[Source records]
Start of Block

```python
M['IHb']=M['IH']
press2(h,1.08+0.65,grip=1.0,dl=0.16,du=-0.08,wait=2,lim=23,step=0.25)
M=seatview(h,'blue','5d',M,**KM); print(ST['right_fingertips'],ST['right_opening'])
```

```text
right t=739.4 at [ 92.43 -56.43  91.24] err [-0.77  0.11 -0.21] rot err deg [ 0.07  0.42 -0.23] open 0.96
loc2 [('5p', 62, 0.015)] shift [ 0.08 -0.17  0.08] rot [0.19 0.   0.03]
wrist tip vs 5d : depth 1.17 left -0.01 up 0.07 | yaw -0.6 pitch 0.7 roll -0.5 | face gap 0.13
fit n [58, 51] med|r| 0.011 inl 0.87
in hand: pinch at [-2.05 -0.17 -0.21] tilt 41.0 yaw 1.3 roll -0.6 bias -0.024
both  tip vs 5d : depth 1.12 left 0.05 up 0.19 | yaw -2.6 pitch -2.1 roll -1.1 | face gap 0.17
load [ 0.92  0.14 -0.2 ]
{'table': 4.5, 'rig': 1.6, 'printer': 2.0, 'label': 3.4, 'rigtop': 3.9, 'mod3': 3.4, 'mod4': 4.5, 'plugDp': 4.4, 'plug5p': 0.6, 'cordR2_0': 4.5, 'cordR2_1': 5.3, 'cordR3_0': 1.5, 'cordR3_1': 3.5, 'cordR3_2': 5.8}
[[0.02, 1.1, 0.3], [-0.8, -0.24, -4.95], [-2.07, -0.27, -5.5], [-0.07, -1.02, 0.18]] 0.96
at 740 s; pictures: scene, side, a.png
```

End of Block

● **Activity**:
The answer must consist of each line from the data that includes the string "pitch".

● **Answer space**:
wrist tip vs 5d : depth 1.17 left -0.01 up 0.07 | yaw -0.6 pitch 0.7 roll -0.5 | face gap 0.13
both  tip vs 5d : depth 1.12 left 0.05 up 0.19 | yaw -2.6 pitch -2.1 roll -1.1 | face gap 0.17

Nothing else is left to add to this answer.